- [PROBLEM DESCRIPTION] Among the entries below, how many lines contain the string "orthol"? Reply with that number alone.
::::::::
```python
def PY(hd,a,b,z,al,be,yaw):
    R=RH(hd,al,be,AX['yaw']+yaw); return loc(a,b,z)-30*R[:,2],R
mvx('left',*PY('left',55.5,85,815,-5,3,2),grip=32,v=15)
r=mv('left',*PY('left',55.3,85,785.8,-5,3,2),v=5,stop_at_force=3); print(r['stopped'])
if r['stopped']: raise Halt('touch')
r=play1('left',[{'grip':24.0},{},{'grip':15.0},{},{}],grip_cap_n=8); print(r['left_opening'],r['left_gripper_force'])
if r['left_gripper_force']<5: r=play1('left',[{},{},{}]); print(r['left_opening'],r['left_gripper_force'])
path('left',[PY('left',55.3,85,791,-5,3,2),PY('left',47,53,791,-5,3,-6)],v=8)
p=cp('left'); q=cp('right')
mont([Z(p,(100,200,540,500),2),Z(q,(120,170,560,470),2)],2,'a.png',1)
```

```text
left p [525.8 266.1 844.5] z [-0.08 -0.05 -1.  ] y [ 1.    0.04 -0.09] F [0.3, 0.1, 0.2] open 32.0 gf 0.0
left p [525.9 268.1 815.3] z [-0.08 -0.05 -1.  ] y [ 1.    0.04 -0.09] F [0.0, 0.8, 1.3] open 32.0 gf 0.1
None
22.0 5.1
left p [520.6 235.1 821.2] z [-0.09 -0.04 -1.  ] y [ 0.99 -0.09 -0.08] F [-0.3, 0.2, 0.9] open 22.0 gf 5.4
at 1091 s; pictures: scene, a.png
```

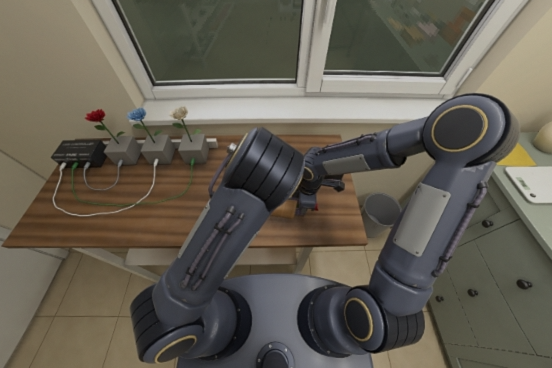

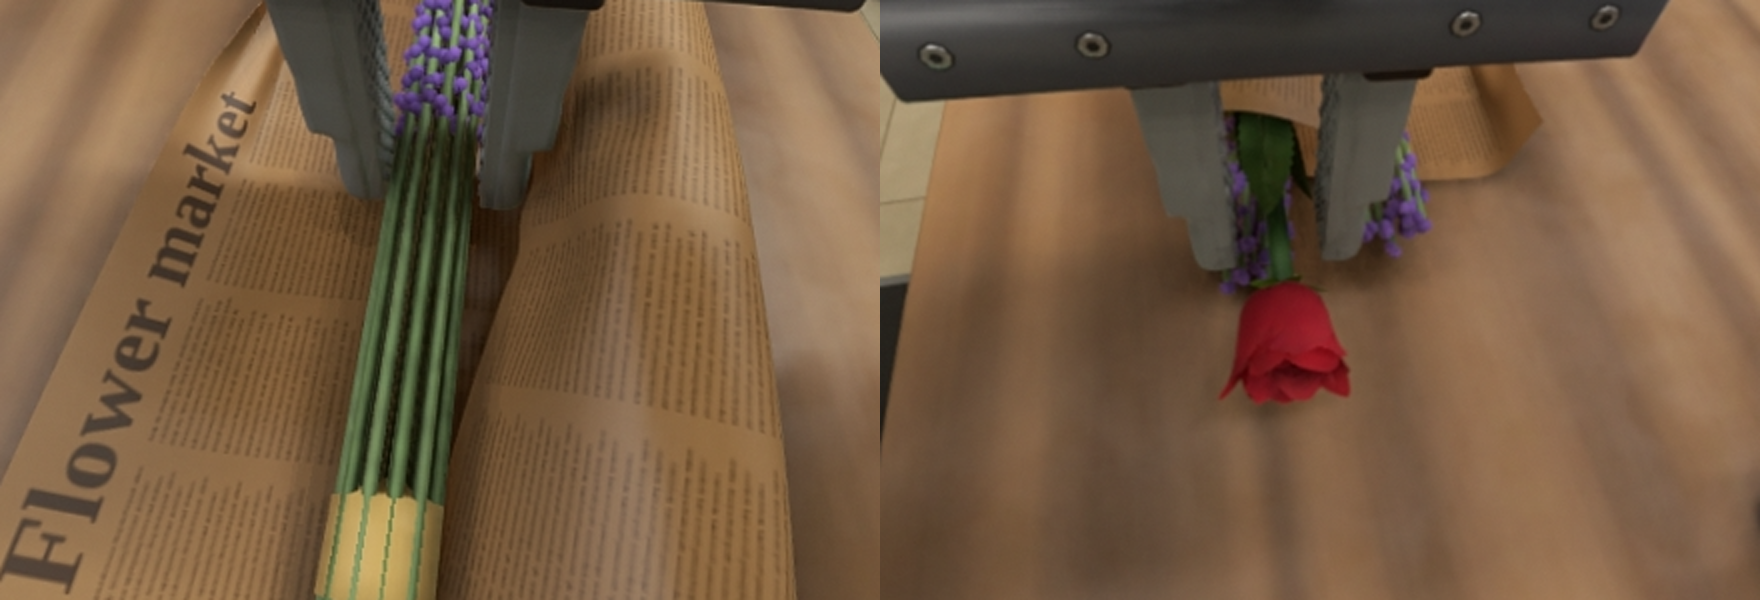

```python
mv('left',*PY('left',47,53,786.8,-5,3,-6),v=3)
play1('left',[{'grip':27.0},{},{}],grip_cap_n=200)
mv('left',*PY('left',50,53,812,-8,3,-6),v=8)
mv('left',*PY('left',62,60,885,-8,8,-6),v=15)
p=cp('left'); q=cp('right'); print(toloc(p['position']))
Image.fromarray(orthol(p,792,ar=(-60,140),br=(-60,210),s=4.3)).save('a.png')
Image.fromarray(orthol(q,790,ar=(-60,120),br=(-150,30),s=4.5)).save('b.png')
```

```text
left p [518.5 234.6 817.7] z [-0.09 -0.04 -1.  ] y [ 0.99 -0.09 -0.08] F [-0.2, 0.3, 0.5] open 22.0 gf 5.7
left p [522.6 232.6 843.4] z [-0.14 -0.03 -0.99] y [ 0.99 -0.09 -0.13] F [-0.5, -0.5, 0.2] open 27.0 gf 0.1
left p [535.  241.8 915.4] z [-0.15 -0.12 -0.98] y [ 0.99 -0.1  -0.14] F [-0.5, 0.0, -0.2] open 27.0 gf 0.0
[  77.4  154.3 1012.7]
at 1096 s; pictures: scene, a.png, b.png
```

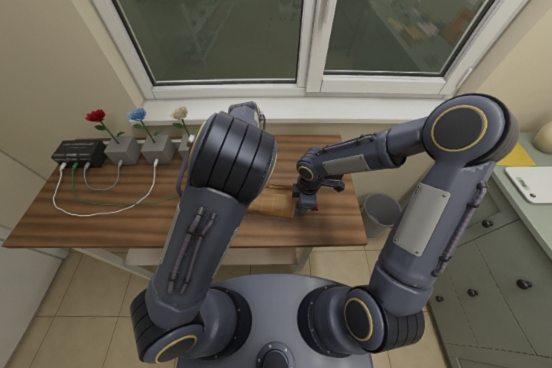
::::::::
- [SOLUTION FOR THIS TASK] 2